Bridging the Gap Between Legal and IT

5/18/2018 5:00:00 AM

Legal and IT

In today’s data-driven professional environment, the use of information is integral for making critical business decisions. Companies inevitably require the storage and evaluation of data to conduct business.

This also comes with its own hurdles as there are many legal implications in how a company’s information technology (IT) is constructed to handle such data to ensure its safety.

As legal and IT converge, challenges may arise due to organizational structures, lines of reporting, competing priorities, and differing work/communication styles.

However, in order for an organization to operate efficiently while staying compliant with the many regulations around data governance, IT and legal departments can no longer remain siloed.

Here’s how you can bridge the gap between these two functions in your organization:

Understand the difference in communication styles

Legal professionals and IT teams often operate with quite different mindsets.

While legal professionals tend to think more iteratively, IT personnel tend to work in a more linear and task-driven manner. To successfully communicate with each other, both legal and IT need to understand the context from the other’s perspective.

Legal professionals should ensure proper hand-off of information and that the right people are engaged. IT teams would benefit from decoding essential technical terms into language that even the least tech-savvy attorney can appreciate.

Efforts can be made to avoid jargon in all communications. Management should encourage a culture in which questions are valued; allowing each party to explain terms specific to their expertise to avoid miscommunication and costly errors.

Gain leadership support on new initiatives

New IT projects often mean a shake-up of existing processes, which could face resistance from the legal professionals who are accustomed to a certain working order.

It’s therefore critical that leadership, such as the CIO and General Counsel, remain involved in the process and facilitate seamless communication between the IT and legal teams.

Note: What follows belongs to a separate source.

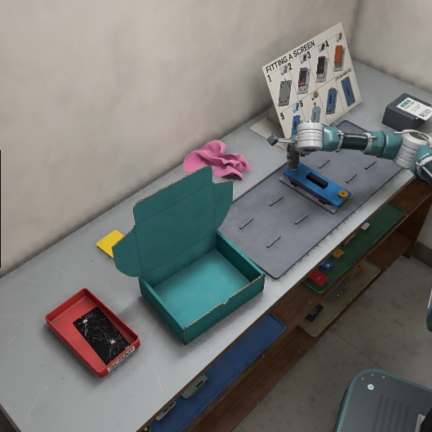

Showing support for the project, e.g., by engaging in conversation and explaining the critical benefits of increasing proficiency for the company as a whole.

Collaborate on data governance

Businesses are generating massive amounts of data and there is an increasing number of law and regulations to ensure the safety of consumer data. From the use of big data and cloud computing to AI and blockchain technologies, data is routinely involved in many business decisions.

IT and legal teams need to collaborate carefully to ensure that the collection, transit, and storage of data is secure and compliant with the latest information governance regulations.

However, it’s not always easy for the IT team to interpret the verbiage in these laws to make sure the company’s data strategy is compliant. It is important for both the legal and IT teams to have someone who can interpret the language of the other department to ensure that legal requirements are translated into implementable IT strategies.

In addition, it may be beneficial to implement an overarching data management strategy to establish the framework, objectives, and compliance rules -- identifying key decision-makers in roles such as CTO, legal counsel, privacy officer, compliance manager, and information governance manager.

Next, legal and IT need to make collective decisions on how to incorporate progressive technology solutions with an eye on the legal implications of data storage, usage, and management strategies.

IT’s input is important when considering the day-to-day operational needs so you can address all of the “real life” use cases before it’s too late to change course without sizable cost implications.

Provide education on the legal discovery (eDiscovery) process

The legal discovery process has become a mainstream issue for many IT departments.

In many organizations, the collection and storage of data aren’t centralized. Legal professionals still rely on ad-hoc, fragmented methods to piece together data and information.

This seemingly elongated method tends to increase the cost of eDiscovery processes and may impact the accuracy and reliability of your data.

For example, if you depend on emails archives, you’re likely to miss critical information while metadata can be altered and the chain of custody can be impaired. If your legal team needs to access data from multiple sources, they may have to spend an enormous amount of time and resources to parse through emails and files, eliminate duplicates, and verify the accuracy of the information.

To avoid errors and inefficiencies in the eDiscovery process, legal departments need to outline the requirements for IT teams so the right technology can be introduced to handle varying complexities of the process.

Identifying the right IT tools, which requires the collaboration between legal and IT departments, is critical in making the legal discovery process reliable, efficient, and affordable.

Facilitating a shared understanding

To bridge the gap between legal and IT, it’s critical to establish shared objectives, identify clear communication channels, and understand the priorities of each department.

Today’s complex business environment requires cross-departmental collaboration to ensure efficiencies and accuracy in executing a data strategy. It’s, therefore, important that leadership -- such as CEOs, CIOs, and legal counsel -- are onboard to spearhead the effort.